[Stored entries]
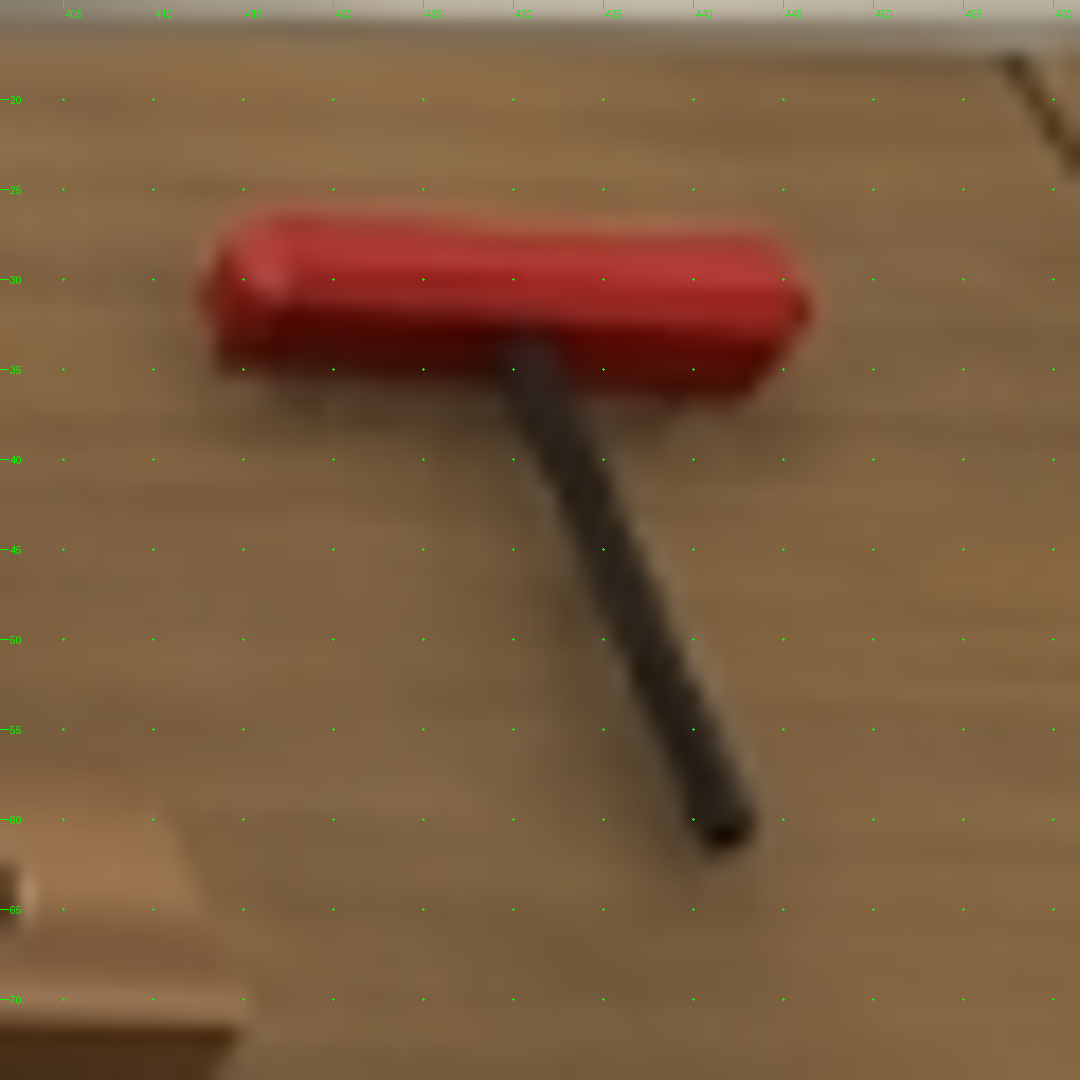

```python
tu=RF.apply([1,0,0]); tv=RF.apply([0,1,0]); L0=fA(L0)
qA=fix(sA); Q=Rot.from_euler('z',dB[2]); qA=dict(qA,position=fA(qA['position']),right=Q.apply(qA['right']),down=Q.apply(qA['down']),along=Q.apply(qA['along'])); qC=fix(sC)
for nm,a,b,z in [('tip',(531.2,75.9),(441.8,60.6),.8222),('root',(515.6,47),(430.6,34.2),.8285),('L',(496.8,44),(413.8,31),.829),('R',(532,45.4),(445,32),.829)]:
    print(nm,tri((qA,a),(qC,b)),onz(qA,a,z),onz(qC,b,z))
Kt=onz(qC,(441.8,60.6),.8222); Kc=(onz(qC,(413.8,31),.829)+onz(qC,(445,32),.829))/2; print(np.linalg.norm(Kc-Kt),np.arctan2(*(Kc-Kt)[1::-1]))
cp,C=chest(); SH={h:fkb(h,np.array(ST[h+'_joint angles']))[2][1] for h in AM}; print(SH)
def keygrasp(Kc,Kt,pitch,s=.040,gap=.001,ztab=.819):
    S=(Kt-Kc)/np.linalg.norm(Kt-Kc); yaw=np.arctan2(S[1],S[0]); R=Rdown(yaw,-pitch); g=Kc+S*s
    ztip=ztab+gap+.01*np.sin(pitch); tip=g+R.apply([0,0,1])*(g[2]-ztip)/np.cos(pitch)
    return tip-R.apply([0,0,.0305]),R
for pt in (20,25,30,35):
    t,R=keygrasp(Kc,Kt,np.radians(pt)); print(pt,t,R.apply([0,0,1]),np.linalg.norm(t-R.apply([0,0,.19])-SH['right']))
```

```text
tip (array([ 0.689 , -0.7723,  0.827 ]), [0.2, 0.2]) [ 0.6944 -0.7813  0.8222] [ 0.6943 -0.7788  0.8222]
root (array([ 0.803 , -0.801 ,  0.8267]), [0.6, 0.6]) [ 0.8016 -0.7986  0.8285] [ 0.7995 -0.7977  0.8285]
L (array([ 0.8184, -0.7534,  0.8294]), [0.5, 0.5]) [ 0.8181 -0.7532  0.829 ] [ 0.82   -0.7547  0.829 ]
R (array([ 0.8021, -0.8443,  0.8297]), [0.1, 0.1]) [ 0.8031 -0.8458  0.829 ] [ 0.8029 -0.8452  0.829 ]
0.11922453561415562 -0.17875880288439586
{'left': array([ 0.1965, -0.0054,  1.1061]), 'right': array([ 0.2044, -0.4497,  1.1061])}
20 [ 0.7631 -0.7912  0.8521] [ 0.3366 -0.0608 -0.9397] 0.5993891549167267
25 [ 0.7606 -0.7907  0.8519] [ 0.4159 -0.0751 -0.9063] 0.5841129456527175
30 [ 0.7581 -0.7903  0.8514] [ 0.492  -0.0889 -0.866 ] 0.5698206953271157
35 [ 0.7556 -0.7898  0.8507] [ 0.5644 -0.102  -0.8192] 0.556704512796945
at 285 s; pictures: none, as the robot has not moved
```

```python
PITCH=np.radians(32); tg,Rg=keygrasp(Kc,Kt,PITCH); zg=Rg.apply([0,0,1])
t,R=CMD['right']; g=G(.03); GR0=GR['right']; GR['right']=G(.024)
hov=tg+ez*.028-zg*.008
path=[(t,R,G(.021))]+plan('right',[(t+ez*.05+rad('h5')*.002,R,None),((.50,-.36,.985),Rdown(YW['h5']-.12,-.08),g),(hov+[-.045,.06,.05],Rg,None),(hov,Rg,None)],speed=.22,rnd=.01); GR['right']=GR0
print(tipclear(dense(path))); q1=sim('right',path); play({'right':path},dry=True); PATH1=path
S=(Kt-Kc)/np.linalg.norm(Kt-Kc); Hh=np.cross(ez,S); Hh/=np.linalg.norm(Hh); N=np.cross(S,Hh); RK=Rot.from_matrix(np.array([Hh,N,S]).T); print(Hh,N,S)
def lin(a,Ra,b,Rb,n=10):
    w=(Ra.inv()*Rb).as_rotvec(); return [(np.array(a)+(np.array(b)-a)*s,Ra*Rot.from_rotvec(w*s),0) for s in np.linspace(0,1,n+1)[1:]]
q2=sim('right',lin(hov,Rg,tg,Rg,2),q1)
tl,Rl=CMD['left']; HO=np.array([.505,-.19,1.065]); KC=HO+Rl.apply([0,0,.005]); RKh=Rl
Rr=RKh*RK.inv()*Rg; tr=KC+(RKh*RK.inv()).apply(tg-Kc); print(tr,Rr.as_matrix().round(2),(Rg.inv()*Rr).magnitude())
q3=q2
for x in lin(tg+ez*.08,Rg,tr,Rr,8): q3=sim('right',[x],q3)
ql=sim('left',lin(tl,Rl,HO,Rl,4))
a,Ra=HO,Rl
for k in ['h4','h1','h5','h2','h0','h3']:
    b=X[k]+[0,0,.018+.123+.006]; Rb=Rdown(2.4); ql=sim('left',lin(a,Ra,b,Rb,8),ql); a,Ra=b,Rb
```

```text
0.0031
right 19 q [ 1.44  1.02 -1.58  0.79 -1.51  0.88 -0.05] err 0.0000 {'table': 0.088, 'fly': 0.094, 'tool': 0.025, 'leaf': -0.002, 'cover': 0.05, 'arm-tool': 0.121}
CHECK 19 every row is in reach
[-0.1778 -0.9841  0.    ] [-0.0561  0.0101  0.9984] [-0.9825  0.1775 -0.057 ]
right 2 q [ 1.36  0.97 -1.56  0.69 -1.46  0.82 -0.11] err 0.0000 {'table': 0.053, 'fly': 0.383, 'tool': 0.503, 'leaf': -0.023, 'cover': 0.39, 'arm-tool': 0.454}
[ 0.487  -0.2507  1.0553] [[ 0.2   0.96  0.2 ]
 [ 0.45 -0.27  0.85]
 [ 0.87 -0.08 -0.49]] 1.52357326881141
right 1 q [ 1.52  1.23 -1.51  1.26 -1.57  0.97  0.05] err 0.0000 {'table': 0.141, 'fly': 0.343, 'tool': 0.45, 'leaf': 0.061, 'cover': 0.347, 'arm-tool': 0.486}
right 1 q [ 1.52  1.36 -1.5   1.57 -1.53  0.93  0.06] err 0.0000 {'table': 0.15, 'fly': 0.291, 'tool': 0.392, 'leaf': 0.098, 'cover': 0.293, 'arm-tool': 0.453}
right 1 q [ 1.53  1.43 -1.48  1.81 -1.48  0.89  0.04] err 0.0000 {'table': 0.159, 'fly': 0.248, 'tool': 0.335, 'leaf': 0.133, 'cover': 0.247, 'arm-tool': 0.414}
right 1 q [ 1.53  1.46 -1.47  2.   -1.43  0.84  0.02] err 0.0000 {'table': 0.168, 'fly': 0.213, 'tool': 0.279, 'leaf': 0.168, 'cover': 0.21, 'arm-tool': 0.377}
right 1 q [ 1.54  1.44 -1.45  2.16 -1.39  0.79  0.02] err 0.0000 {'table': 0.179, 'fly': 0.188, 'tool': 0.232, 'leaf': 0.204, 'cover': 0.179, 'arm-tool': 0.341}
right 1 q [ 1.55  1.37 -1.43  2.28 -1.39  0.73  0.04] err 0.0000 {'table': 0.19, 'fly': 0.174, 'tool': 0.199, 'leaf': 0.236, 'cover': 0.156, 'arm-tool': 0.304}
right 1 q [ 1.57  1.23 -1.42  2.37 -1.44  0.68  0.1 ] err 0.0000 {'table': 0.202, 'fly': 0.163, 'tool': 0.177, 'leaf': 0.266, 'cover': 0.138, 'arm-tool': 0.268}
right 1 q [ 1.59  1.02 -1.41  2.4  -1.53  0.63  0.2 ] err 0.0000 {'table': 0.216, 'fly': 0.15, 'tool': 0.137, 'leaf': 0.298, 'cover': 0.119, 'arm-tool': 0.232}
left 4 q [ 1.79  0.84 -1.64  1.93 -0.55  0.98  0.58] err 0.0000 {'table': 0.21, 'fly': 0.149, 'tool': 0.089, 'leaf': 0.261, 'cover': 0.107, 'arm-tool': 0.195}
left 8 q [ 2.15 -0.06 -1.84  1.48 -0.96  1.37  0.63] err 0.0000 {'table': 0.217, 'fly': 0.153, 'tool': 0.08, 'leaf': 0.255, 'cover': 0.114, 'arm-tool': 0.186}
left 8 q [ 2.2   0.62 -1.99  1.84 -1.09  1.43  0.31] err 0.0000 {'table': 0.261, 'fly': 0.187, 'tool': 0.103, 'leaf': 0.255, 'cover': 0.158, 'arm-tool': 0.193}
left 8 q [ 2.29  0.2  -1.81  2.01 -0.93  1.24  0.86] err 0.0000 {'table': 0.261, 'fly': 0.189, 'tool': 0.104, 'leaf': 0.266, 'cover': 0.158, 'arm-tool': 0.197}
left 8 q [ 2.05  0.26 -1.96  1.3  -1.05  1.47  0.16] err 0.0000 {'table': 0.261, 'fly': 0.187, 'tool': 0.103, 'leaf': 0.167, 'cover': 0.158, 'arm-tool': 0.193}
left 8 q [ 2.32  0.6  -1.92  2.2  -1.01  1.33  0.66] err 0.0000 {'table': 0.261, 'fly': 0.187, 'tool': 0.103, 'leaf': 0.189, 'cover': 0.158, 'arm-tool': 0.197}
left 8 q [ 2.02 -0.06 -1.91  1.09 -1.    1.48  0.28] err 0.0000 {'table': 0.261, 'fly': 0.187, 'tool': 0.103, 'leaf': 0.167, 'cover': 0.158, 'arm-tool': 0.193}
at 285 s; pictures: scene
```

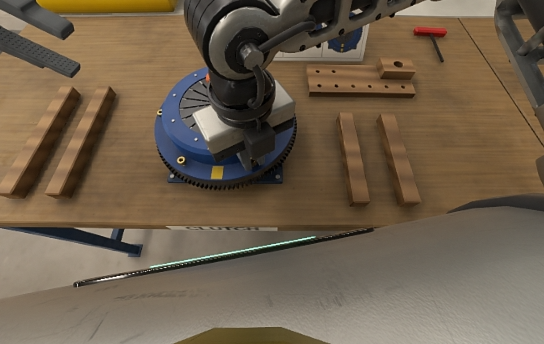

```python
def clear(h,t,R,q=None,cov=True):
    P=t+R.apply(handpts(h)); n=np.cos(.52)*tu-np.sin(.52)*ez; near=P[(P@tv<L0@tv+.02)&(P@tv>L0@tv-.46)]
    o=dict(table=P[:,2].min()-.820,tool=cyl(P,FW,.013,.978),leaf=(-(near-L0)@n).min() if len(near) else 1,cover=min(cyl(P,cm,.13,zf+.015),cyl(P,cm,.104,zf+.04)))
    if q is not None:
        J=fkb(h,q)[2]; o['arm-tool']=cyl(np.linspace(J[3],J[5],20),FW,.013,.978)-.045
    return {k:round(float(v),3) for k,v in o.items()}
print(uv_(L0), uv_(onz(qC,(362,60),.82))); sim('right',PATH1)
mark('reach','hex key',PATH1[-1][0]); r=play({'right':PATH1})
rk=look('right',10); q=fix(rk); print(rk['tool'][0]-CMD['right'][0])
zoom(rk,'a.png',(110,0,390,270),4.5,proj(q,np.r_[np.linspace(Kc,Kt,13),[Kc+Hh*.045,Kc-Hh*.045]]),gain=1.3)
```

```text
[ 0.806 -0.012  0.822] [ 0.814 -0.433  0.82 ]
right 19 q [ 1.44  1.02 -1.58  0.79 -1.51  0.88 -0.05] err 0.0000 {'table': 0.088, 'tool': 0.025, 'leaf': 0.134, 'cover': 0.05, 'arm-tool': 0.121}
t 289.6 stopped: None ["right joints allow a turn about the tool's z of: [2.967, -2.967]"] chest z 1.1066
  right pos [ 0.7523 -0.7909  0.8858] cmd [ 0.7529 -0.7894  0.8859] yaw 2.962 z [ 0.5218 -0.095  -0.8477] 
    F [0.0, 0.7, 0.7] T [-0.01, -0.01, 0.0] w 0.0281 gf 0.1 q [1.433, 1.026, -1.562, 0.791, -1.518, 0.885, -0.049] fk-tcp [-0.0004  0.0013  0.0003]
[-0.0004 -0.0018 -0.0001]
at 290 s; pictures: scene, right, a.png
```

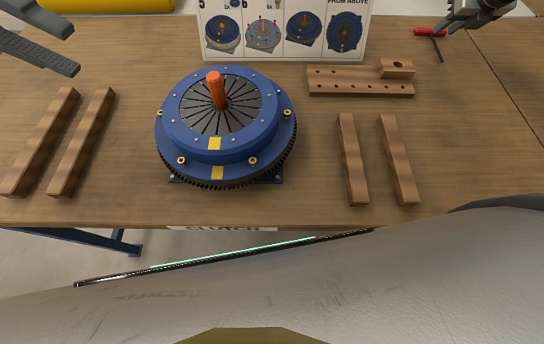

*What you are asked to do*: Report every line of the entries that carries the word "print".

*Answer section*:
    print(nm,tri((qA,a),(qC,b)),onz(qA,a,z),onz(qC,b,z))
Kt=onz(qC,(441.8,60.6),.8222); Kc=(onz(qC,(413.8,31),.829)+onz(qC,(445,32),.829))/2; print(np.linalg.norm(Kc-Kt),np.arctan2(*(Kc-Kt)[1::-1]))
cp,C=chest(); SH={h:fkb(h,np.array(ST[h+'_joint angles']))[2][1] for h in AM}; print(SH)
    t,R=keygrasp(Kc,Kt,np.radians(pt)); print(pt,t,R.apply([0,0,1]),np.linalg.norm(t-R.apply([0,0,.19])-SH['right']))
print(tipclear(dense(path))); q1=sim('right',path); play({'right':path},dry=True); PATH1=path
S=(Kt-Kc)/np.linalg.norm(Kt-Kc); Hh=np.cross(ez,S); Hh/=np.linalg.norm(Hh); N=np.cross(S,Hh); RK=Rot.from_matrix(np.array([Hh,N,S]).T); print(Hh,N,S)
Rr=RKh*RK.inv()*Rg; tr=KC+(RKh*RK.inv()).apply(tg-Kc); print(tr,Rr.as_matrix().round(2),(Rg.inv()*Rr).magnitude())
print(uv_(L0), uv_(onz(qC,(362,60),.82))); sim('right',PATH1)
rk=look('right',10); q=fix(rk); print(rk['tool'][0]-CMD['right'][0])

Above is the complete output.